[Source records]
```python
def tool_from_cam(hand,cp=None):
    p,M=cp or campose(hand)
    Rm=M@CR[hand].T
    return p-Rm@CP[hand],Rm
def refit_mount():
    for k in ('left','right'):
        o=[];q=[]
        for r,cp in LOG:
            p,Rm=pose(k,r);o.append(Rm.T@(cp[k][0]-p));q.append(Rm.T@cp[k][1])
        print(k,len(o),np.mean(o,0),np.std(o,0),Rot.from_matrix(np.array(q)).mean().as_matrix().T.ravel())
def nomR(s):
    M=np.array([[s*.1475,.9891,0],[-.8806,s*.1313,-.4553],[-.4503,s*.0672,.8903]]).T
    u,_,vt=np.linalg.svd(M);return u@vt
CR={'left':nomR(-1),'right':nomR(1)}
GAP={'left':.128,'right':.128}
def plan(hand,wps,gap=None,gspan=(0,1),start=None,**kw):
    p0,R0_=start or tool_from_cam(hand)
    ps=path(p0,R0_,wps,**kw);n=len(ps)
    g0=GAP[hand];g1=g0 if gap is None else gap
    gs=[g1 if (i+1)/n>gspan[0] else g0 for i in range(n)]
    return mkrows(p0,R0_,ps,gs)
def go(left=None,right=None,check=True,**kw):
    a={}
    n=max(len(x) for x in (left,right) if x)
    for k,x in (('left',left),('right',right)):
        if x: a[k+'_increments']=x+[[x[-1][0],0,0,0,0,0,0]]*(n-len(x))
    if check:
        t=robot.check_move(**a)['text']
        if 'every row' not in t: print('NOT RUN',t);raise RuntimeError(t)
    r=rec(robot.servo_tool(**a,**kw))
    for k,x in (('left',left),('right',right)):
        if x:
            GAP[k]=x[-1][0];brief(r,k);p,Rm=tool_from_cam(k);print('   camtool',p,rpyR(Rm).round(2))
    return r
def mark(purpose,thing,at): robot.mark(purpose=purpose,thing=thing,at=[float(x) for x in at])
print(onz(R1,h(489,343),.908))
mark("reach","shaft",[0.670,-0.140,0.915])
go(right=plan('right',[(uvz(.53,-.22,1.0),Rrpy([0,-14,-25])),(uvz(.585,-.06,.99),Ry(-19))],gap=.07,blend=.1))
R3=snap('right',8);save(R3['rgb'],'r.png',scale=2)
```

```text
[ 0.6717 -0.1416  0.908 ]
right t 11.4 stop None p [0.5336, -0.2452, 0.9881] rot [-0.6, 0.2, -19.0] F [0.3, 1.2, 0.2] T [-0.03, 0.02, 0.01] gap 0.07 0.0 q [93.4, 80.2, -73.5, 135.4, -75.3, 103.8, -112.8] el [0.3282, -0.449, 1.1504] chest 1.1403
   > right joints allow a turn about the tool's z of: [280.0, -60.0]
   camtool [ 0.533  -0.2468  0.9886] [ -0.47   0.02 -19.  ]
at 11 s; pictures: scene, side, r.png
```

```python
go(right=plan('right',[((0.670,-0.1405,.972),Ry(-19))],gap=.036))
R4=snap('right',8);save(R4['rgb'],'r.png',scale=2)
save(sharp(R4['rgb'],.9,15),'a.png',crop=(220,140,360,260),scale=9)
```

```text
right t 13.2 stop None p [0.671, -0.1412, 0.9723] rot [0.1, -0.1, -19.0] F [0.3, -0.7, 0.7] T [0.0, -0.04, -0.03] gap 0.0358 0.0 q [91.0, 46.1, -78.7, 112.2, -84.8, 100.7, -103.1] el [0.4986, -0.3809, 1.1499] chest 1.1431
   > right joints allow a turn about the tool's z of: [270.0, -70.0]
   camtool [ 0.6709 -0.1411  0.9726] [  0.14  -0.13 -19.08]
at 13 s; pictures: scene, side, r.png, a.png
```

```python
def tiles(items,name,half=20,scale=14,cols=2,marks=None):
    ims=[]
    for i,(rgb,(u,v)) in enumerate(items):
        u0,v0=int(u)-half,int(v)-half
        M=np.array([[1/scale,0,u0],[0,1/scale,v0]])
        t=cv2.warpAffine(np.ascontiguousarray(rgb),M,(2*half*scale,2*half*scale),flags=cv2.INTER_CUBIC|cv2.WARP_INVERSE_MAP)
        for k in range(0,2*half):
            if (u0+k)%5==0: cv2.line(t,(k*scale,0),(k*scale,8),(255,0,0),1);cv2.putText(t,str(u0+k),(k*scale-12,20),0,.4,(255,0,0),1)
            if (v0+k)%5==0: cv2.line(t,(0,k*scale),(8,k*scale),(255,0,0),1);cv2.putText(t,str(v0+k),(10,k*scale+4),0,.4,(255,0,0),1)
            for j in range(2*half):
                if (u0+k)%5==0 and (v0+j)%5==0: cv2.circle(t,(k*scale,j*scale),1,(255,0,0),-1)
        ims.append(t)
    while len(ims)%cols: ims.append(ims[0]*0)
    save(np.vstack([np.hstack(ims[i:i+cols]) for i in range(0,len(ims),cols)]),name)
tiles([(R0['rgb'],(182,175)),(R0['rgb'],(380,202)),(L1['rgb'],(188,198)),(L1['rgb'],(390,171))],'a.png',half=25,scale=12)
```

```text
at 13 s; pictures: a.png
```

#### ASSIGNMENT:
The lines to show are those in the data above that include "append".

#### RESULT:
            p,Rm=pose(k,r);o.append(Rm.T@(cp[k][0]-p));q.append(Rm.T@cp[k][1])
        ims.append(t)
    while len(ims)%cols: ims.append(ims[0]*0)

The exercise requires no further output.